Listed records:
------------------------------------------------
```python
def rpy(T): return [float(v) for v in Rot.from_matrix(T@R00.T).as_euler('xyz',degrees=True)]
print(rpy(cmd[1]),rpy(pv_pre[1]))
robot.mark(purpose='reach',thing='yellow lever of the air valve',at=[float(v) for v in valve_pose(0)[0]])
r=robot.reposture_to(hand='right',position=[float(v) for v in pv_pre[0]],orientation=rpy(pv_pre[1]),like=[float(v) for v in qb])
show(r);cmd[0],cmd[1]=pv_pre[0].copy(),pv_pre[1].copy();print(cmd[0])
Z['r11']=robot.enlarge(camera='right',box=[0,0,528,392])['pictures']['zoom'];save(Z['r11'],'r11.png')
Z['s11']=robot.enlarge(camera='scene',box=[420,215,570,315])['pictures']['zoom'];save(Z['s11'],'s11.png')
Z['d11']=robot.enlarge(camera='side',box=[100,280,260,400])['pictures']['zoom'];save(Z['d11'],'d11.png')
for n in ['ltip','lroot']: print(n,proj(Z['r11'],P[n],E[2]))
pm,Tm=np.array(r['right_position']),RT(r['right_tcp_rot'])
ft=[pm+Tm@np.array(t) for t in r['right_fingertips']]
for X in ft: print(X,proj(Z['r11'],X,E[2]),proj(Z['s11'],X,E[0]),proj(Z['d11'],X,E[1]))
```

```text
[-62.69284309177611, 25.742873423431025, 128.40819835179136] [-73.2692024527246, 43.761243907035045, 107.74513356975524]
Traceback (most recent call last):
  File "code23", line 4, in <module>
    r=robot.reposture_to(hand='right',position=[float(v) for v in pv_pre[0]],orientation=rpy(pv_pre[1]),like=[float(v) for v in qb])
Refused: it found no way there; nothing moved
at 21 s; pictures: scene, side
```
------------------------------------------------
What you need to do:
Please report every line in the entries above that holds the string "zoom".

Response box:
Z['r11']=robot.enlarge(camera='right',box=[0,0,528,392])['pictures']['zoom'];save(Z['r11'],'r11.png')
Z['s11']=robot.enlarge(camera='scene',box=[420,215,570,315])['pictures']['zoom'];save(Z['s11'],'s11.png')
Z['d11']=robot.enlarge(camera='side',box=[100,280,260,400])['pictures']['zoom'];save(Z['d11'],'d11.png')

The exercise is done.